A economista disse que é “obstinada a construir pontes” e elogiou a iniciativa da carta, mas lamentou que não tenha sido mais ampla. “Acho que a lista inicial de 200 signatários reflete um problema que teremos de enfrentar: a dificuldade em repactuar o campo democrático em torno de pautas urgentes onde há convergência (…). Economistas de ambos os lados temos uma contribuição a dar nesse processo, pois a política econômica é o eixo central na divisão desse campo”.

Após manifestações críticas como a de Carvalho, o link da carta circulou e mais economistas defensores de políticas “heterodoxas” se tornaram signatários, caso de Débora Freire, da Universidade Federal de Minas Gerais (UFMG), e Monica de Bolle, que depois retirou a assinatura. Como justificativa, de Bolle pontuou que o documento não critica as políticas de Paulo Guedes.

Marco Rocha avalia que a restrição inicial a signatários é coerente com o recado político pretendido com a carta. “De certa forma, simboliza que uma parcela do bloco de apoio ao governo Bolsonaro está bem descontente. Eu acho que expressa um posicionamento de um grupo político. Não é uma retirada de apoio [a Bolsonaro e Paulo Guedes], mas é uma sinalização de afastamento. Pode estar apontando que, na verdade, esse grupo talvez aposte em uma outra candidatura [em 2022] para que a agenda [prometida por Guedes] permaneça”, analisa.

O economista Giliad de Souza Silva, da Rede de Economistas Pretas e Pretos (Repp), concorda com a avaliação de que o documento foi elaborado com um objetivo político. Objetivo que, para ele, está bastante claro: se distanciar do bolsonarismo, especialmente agora que o ex-presidente Luiz Inácio Lula da Silva está elegível novamente e ameaça monopolizar a oposição ao atual governo.

“Os elementos econômicos preconizados na carta não são novidade. Ela fala sobre auxílio, inexistência de conflito entre economia e saúde. Agora, qual é o grande problema? Para viabilizar esses elementos você precisa fazer algum tipo de alteração na estrutura fiscal que permita que esses gastos sejam feitos de maneira sustentada. Não há crítica à viabilização disso e você não vê crítica contundente ao valor, à duração do [novo] auxílio emergencial [de R$ 250]. [A carta] é uma sustentação de um discurso que a gente costuma chamar de terrorismo fiscal”, avalia Giliad, que também é diretor da Sociedade Brasileira de Economia Política e professor da Universidade Federal do Sul e Sudeste do Pará (Unifesspa).
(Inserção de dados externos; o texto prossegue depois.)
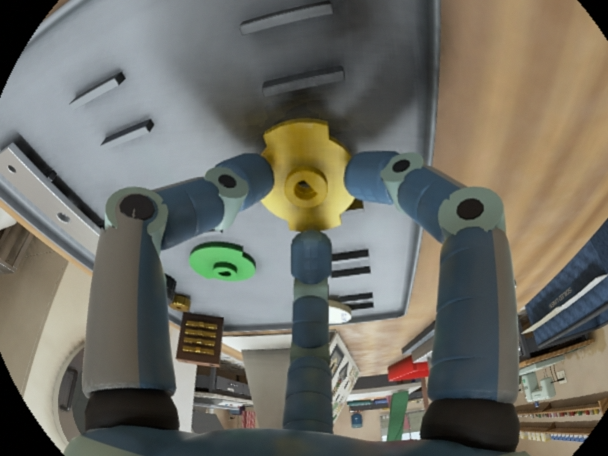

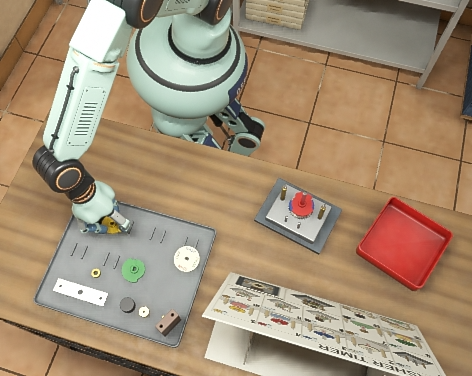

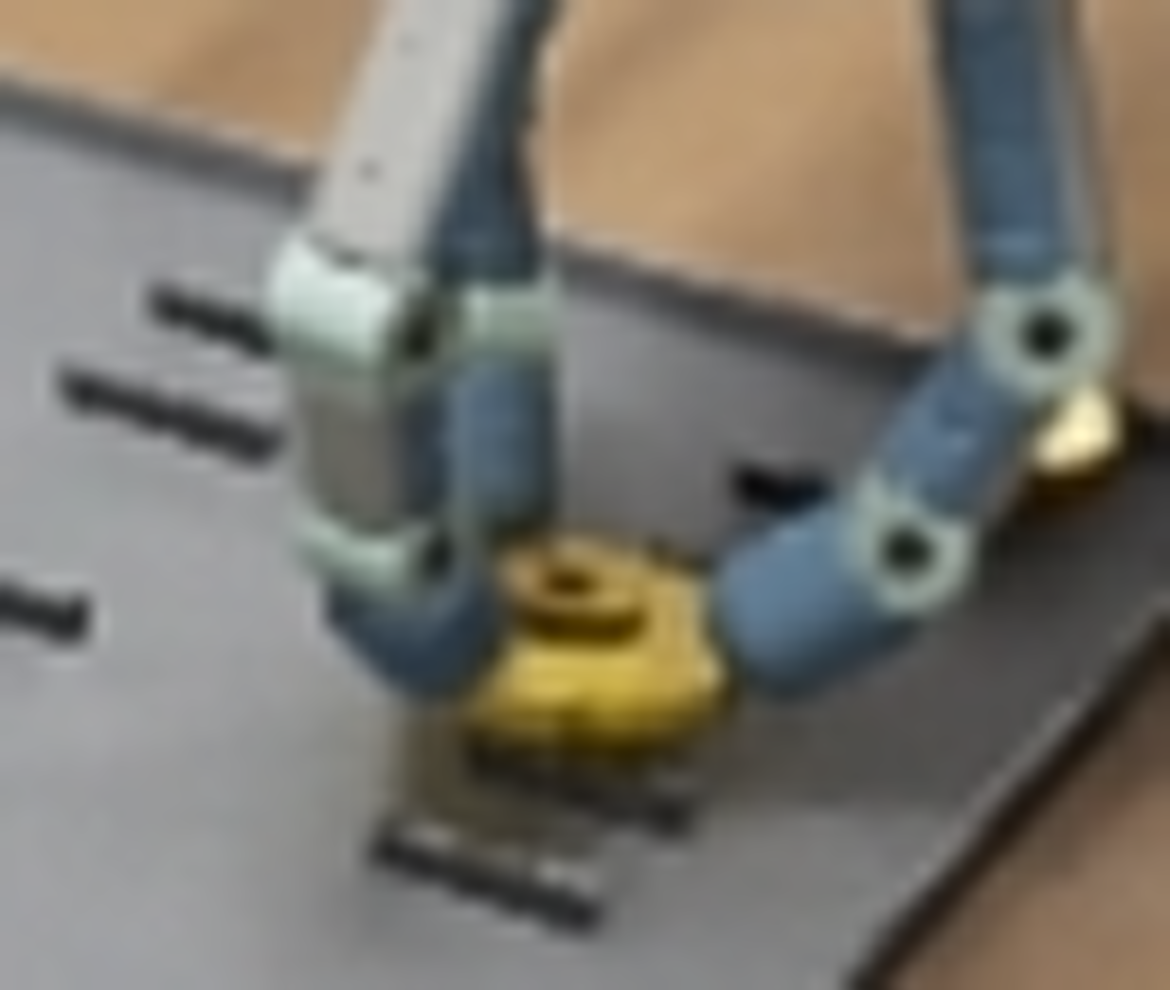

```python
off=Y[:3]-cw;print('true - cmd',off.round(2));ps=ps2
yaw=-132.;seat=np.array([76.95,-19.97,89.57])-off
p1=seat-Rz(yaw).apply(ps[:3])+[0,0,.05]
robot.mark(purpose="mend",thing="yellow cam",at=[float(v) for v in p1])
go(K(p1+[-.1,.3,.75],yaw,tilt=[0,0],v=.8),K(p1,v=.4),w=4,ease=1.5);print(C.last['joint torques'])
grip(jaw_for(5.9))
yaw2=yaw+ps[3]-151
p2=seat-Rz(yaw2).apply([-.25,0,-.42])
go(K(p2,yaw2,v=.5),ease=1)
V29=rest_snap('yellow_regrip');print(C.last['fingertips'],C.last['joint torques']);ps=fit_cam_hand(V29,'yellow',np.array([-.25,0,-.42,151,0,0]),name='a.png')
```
Apesar disso, ele enxerga dois momentos distintos do documento e compreende o movimento de economistas à esquerda do espectro político que colocaram suas assinaturas. “A estratégia desse grupo que formulou a carta é de se desvincular do bolsonarismo. Agora, uma série de pensadores assinaram a posteriori no sentido de contribuir com esse esvaziamento do presidente, dar volume à iniciativa. Há que se separar quem pensou a carta das pessoas que depois assinaram”, opinou.